The variability of Antarctic fast ice extent related to tropical sea surface temperature anomalies

Abstract. While numerous studies have examined the influence of meteorological variables on fast ice, the mechanistic linkages between fast-ice variability and large-scale climatic oscillations have remained inadequately explored. Empirical Orthogonal Function (EOF) analysis is applied to circumpolar Antarctic fast-ice extent data (March 2000–February 2018) to investigate seasonal-scale teleconnections between fast ice anomalies and tropical sea surface temperature (SST) variability. Results demonstrate a fluctuating but increasing trend in fast-ice extent during austral winter and spring, with spatially predominant anomalies concentrated in the West Antarctic. A physical pathway linking tropical and subtropical SST anomalies to fast-ice variability is elucidated through multiscale interactions: SST anomalies modulate outgoing longwave radiation (OLR), subsequently perturbing the 200 hPa geopotential height field and triggering atmospheric Rossby wave trains. These planetary waves propagate from the tropics towards the Antarctic coastal zone, generating anomalies in the Southern Annular Mode (SAM) and other patterns of mean-sea-level pressure (MSLP) and surface wind field. These atmospheric adjustments directly regulate fast-ice mechanical formation/disintegration processes while indirectly influencing thermodynamic ice evolution through air temperature modifications.

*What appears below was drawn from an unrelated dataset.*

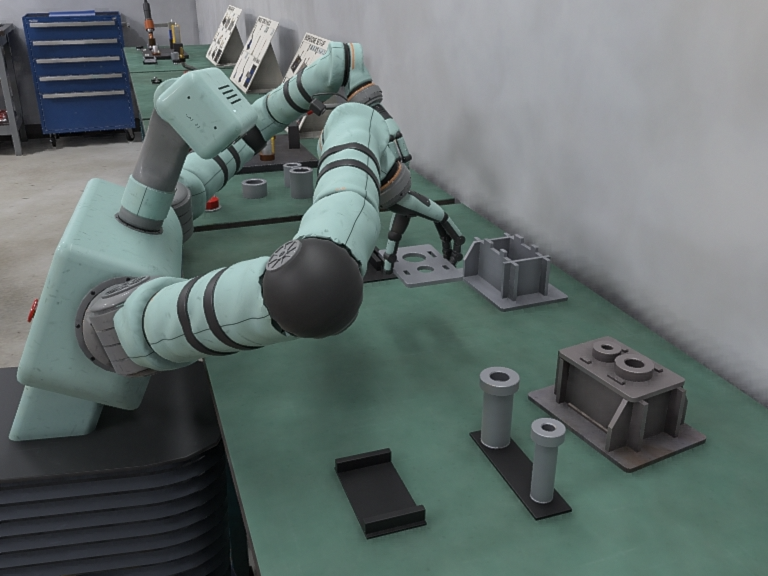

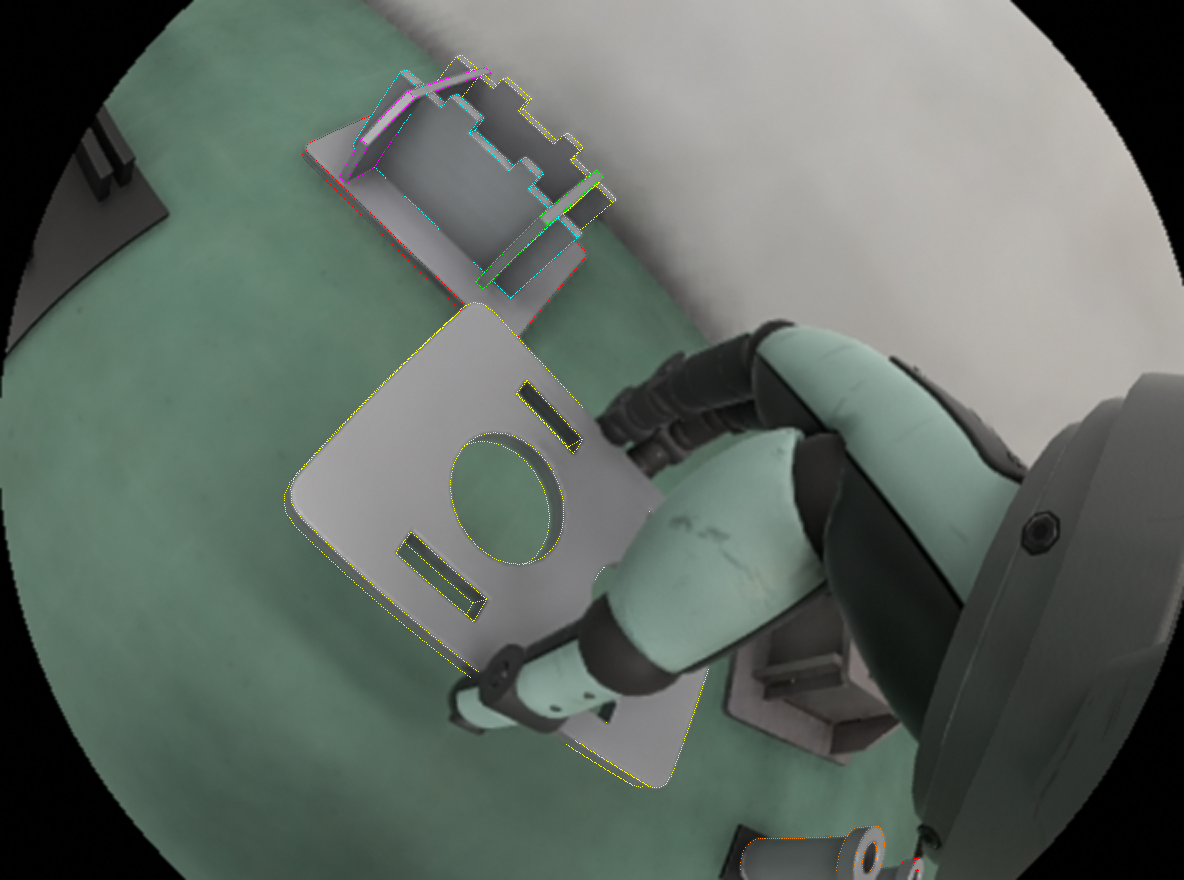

Tropical SST anomalies predominantly exciting planetary waves during austral autumn, whereas the subtropical South Pacific SST dipole mode emerges as the primary forcing mechanism during austral winter and spring. Seasonal variations in atmospheric forcing on fast ice are identified. By tracing how remote SST forcing propagates through atmospheric wave dynamics to influence regional fast-ice conditions, this study advances process-level understanding of tropical and subtropical impacts on the Antarctic.